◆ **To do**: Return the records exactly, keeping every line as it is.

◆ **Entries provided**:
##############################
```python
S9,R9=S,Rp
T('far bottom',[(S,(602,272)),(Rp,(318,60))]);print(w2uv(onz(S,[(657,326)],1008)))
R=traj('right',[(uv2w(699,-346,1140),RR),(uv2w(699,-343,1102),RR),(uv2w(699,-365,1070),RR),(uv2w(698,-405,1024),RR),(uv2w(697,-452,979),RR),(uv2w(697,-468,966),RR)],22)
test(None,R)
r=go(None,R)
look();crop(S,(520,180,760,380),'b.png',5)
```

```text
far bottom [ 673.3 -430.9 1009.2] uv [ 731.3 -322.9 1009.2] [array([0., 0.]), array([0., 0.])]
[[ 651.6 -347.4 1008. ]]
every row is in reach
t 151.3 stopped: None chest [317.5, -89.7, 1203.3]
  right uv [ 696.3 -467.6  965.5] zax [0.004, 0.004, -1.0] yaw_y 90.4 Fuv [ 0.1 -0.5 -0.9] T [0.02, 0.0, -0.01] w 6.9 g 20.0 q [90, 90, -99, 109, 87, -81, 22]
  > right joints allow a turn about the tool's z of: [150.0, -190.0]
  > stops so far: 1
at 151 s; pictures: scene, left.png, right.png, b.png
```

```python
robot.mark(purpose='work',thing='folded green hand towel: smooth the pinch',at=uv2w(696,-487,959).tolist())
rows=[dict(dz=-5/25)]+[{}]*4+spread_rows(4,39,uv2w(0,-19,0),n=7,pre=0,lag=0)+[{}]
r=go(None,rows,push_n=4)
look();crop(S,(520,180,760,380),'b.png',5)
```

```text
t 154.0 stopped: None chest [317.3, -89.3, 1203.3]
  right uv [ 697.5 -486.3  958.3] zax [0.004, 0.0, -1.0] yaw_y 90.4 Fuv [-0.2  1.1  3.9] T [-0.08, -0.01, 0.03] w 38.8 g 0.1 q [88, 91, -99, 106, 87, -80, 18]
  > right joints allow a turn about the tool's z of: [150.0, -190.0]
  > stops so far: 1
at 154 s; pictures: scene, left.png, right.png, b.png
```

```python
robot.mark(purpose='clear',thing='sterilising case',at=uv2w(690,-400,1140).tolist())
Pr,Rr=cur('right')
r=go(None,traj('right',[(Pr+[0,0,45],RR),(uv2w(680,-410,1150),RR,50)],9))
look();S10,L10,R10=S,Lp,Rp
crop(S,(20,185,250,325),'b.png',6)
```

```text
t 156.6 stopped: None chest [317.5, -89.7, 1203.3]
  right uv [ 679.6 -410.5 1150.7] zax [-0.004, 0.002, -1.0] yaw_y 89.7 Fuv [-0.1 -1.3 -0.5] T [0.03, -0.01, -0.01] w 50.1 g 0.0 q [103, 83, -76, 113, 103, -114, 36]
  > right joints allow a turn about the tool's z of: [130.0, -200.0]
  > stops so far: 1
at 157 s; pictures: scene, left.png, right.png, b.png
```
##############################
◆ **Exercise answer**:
```python
S9,R9=S,Rp
T('far bottom',[(S,(602,272)),(Rp,(318,60))]);print(w2uv(onz(S,[(657,326)],1008)))
R=traj('right',[(uv2w(699,-346,1140),RR),(uv2w(699,-343,1102),RR),(uv2w(699,-365,1070),RR),(uv2w(698,-405,1024),RR),(uv2w(697,-452,979),RR),(uv2w(697,-468,966),RR)],22)
test(None,R)
r=go(None,R)
look();crop(S,(520,180,760,380),'b.png',5)
```

```text
far bottom [ 673.3 -430.9 1009.2] uv [ 731.3 -322.9 1009.2] [array([0., 0.]), array([0., 0.])]
[[ 651.6 -347.4 1008. ]]
every row is in reach
t 151.3 stopped: None chest [317.5, -89.7, 1203.3]
  right uv [ 696.3 -467.6  965.5] zax [0.004, 0.004, -1.0] yaw_y 90.4 Fuv [ 0.1 -0.5 -0.9] T [0.02, 0.0, -0.01] w 6.9 g 20.0 q [90, 90, -99, 109, 87, -81, 22]
  > right joints allow a turn about the tool's z of: [150.0, -190.0]
  > stops so far: 1
at 151 s; pictures: scene, left.png, right.png, b.png
```

```python
robot.mark(purpose='work',thing='folded green hand towel: smooth the pinch',at=uv2w(696,-487,959).tolist())
rows=[dict(dz=-5/25)]+[{}]*4+spread_rows(4,39,uv2w(0,-19,0),n=7,pre=0,lag=0)+[{}]
r=go(None,rows,push_n=4)
look();crop(S,(520,180,760,380),'b.png',5)
```

```text
t 154.0 stopped: None chest [317.3, -89.3, 1203.3]
  right uv [ 697.5 -486.3  958.3] zax [0.004, 0.0, -1.0] yaw_y 90.4 Fuv [-0.2  1.1  3.9] T [-0.08, -0.01, 0.03] w 38.8 g 0.1 q [88, 91, -99, 106, 87, -80, 18]
  > right joints allow a turn about the tool's z of: [150.0, -190.0]
  > stops so far: 1
at 154 s; pictures: scene, left.png, right.png, b.png
```

```python
robot.mark(purpose='clear',thing='sterilising case',at=uv2w(690,-400,1140).tolist())
Pr,Rr=cur('right')
r=go(None,traj('right',[(Pr+[0,0,45],RR),(uv2w(680,-410,1150),RR,50)],9))
look();S10,L10,R10=S,Lp,Rp
crop(S,(20,185,250,325),'b.png',6)
```

```text
t 156.6 stopped: None chest [317.5, -89.7, 1203.3]
  right uv [ 679.6 -410.5 1150.7] zax [-0.004, 0.002, -1.0] yaw_y 89.7 Fuv [-0.1 -1.3 -0.5] T [0.03, -0.01, -0.01] w 50.1 g 0.0 q [103, 83, -76, 113, 103, -114, 36]
  > right joints allow a turn about the tool's z of: [130.0, -200.0]
  > stops so far: 1
at 157 s; pictures: scene, left.png, right.png, b.png
```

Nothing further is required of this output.